The 1950's established the mag as more than just another "girly" publication, with fictional contributions like Walter Tevis's "The Hustler" and Ray Bradbury's "Fahrenheit 451."  Artist Leroy Neiman's (search) "Femlin," a cartoon vixen, "enlivened the Party Jokes page."

In the '60s, the Playboy Interview came to prominence with in-depth conversations with the likes of Fidel Castro, Frank Sinatra and Martin Luther King, Jr., and the "Playboy Bunny," became the sex symbol for the ages.

In the '70s Hef moved west, establishing the Playboy Mansion in Los Angeles as the setting for male and female fantasies alike, and Jimmy Carter nearly impeached himself out of the running for the White House with a candid interview revealing the lust in his heart for women.

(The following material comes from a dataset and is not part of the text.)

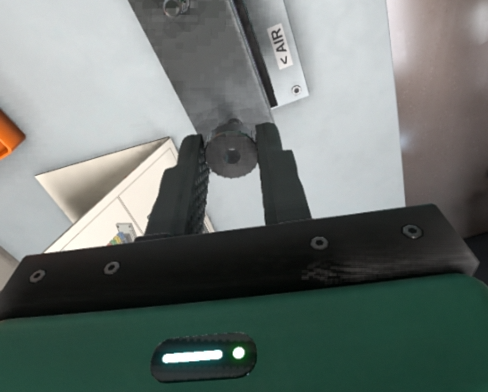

The pages devoted to the most recent years continue to feature nude pictorials of models and celebs, interviews with powerfuld men and contributions from the literary elite.

The irony here is that in the last half-century, the magazine's format hasn't changed much.  Rather, it is the audience that has become desensitized to the once-taboo themes, especially considering the way newer magazines have exploited them.

"Some of what Maxim and other mags have done does indicate there is a different way graphically to present articles and to engage the young reader," said Playboy CEO Christy Hefner, Hugh's daughter. "But frankly, we think the sophistication of Playboy will always be in a class by itself. Young guys will read Maxim for a year or two and then graduate to Playboy," she says.

In the '70s Playboy's monthly circulation reached over 7 million readers.  Nowadays it's around 3 million.  But the numbers don't tell the whole story.  With Television, Internet, DVD's and Pay-Per-View revenue, the company is reaching more consumers today than it ever has.

"You're absolutely right," said Christy Hefner.  "And the largest growing audience is 18-24 year olds, so that means we'll be around for the next 50 years as well," she said.

Longtime Cosmopolitan editor-in-chief Helen Gurly Brown was on hand last night with her movie producer husband David Brown ("Driving Miss Daisy").

"Hef was a great friend to me when I first started at Cosmo," Gurly Brown said. "I was an amateur and he told me which writers to hire and how much to pay them," she said.

Hef, donning his signature smoking jacket and surrounded by Ashanti, Anderson and a bevy of Playboy Bunnies, urged his guests to "party on," but not before telling FOX News:

"The three great inventions in the history of time are fire, the wheel and Playboy."